The Galaxy S4 is now Galaxy S for real.
Samsung unveiled the Galaxy S4 (or Galaxy S IV, as it is officially known) at an event Thursday night in New York. The fourth in the increasingly popular Galaxy S line is Samsung's latest attack at Apple and its iPhone. And once again, Samsung is tackling Apple with a huge screen, an impressive camera and an entire suite of new, imaginative software features that differentiate the Galaxy S4 from any other phone on the market.
The Samsung Galaxy S4's largest physical change is its display, a 5-inch monster (up from 4.8 inches on the Galaxy S3), with an improved screen resolution and pixel density. (You can see full specs for the Galaxy S4 here).
Despite being a bit taller and wider than the Galaxy S3, the Galaxy S4 is thinner and weighs three grams less, at 130 grams. The rear camera, too, has been upgraded, from 8 megapixels to 13 megapixels.
The Galaxy S4 will run Android 4.2.2 "Jelly Bean," with Samsung's familiar TouchWiz skin loaded on top.
It is the additions to the software that are likely to get the most attention. As it did on the Galaxy S3, Samsung has added several new apps and features -- some of them quite fanciful.
Let's start with the camera, whose core software has been redesigned to resemble the shooting modes (like night mode, portrait mode, etc.) available on many consumer shooters. Samsung has also added several nifty new features, including a "dual shot," which allows you to shoot a photo with both the rear camera and front camera simultaneously, so that the photographer can join the subject of his or her picture; a mode that allows you to create a cinemagraph, where part of the photo is moving and part is stationary (as seen here); an "eraser mode," which takes several photos and then allows you to erase background movement, like someone walking behind the subjects of the shot; and several other imaginative modes that may be familiar from third-party apps on Android and iOS, but which are now baked into the native camera on the Galaxy S4.
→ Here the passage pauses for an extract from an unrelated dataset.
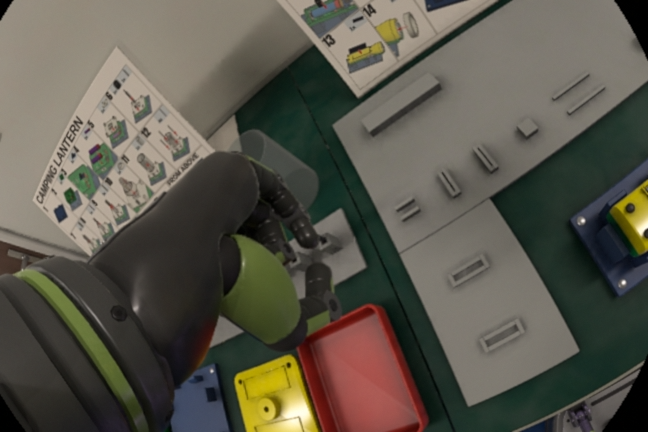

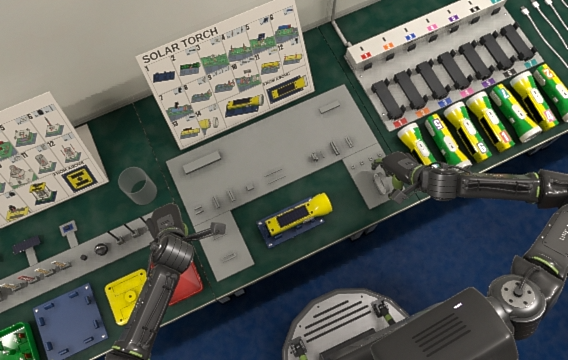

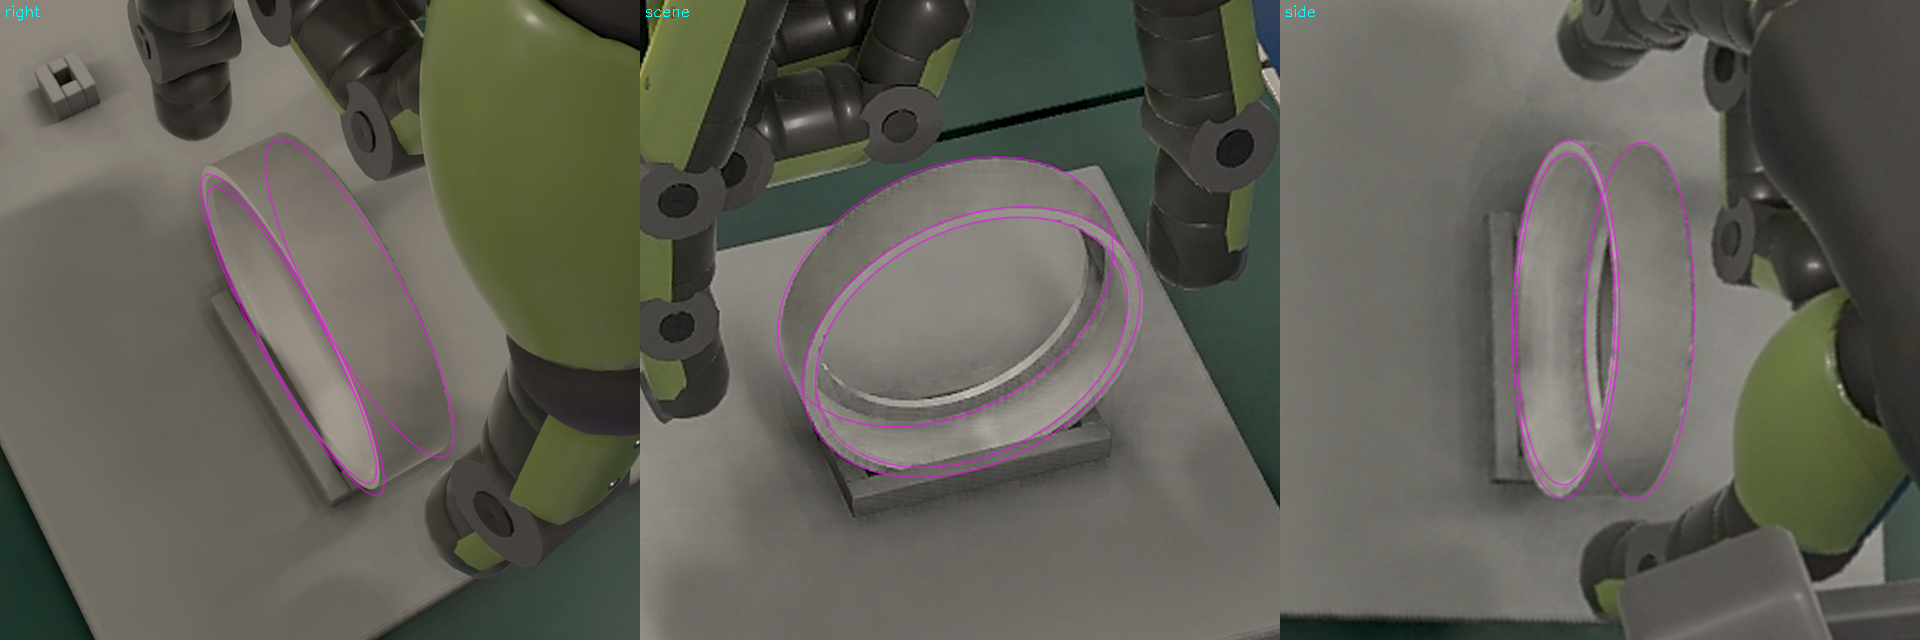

Also getting a boost is Samsung's work on gesture recognition and eye tracking to control the smartphone. "Smart pause," for example, uses the front camera to detect whether you are looking at the screen while watching a video. If you look away from the screen, the video automatically pauses. Similarly, "smart scroll" can tell if you are looking at the screen while reading an article on a webpage. If you are, you can tilt the phone up or down to scroll up or down.
New gestures, meanwhile, allow the user to operate certain apps without touching the phone. "Air view" lets you hover your finger over the display to view a preview of certain content, like the first few lines of an email in your inbox, or your day's schedule in the calendar. "Air gesture" allows you to swipe your palm over the face of the screen to switch tabs on your web browser or skip a song in the music player. Samsung execs said in a meeting that this function was ideal for drivers or for those with dirty fingers while eating.
Other new features are more transformative. The Galaxy S4 -- like the HTC One, unveiled earlier this year -- comes with an IR sensor, which allows your smartphone to act as a remote control for most television sets, changing the channel, powering the set on and off and viewing a guide of your cable listings. A new app called S Health works as a kind of fitness diary. The phone comes with a built-in pedometer to track your steps, and you can input every meal you eat and the Galaxy S4 will estimate the number of calories you are consuming (and burning) on a daily basis.
The phone also comes with a built-in translation app, for both spoken words and text, and an option for the camera to "read" a business card and create a new contact based on that information.
Will that glut of innovative features prove sufficient to seduce iPhone owners to drop their Apple smartphone and try out Google's Android? For the first time since its launch in 2007, there was a month that the iPhone was not the best-selling smartphone on the planet. That honor belonged to Samsung and its Galaxy S III.
And, too, recently several prominent Apple bloggers have announced switching to Android smartphones. On Wednesday evening, the day before the Galaxy S4's grand unveiling, Apple marketing executive Phil Schiller took to The Wall Street Journal and Reuters to bash Android, claiming that Apple owners enjoyed and used their devices more, and that Android owners often had to wait to upgrade to the latest operating system.
(Indeed, the Galaxy S4 will ship with Android 4.2.2; Google is expected to announce Android 5.0 in May, and the upgrade process can take months in the United States).
The Galaxy S4, pictured next to an iPhone 5. (HuffPost)
Still, Samsung clearly has momentum on its side, with some suggesting that this launch was the first to match the hype usually reserved for the introduction of an iPhone. Whether the Galaxy S4 will live up to that hype -- in either sales or critical acclaim -- we will know soon.
Samsung did not immediately announce a price or release date, but did say that in the U.S., the Galaxy S4 would be available in the second quarter of the year, and for sale on AT&T, Verizon, Sprint and T-Mobile at launch.
You can view several photos of the Galaxy S4, with many of the features mentioned in the article, below:
CORRECTION: An earlier version referred to the Galaxy S3 when we were discussing the new Galaxy S4. Old habits die hard.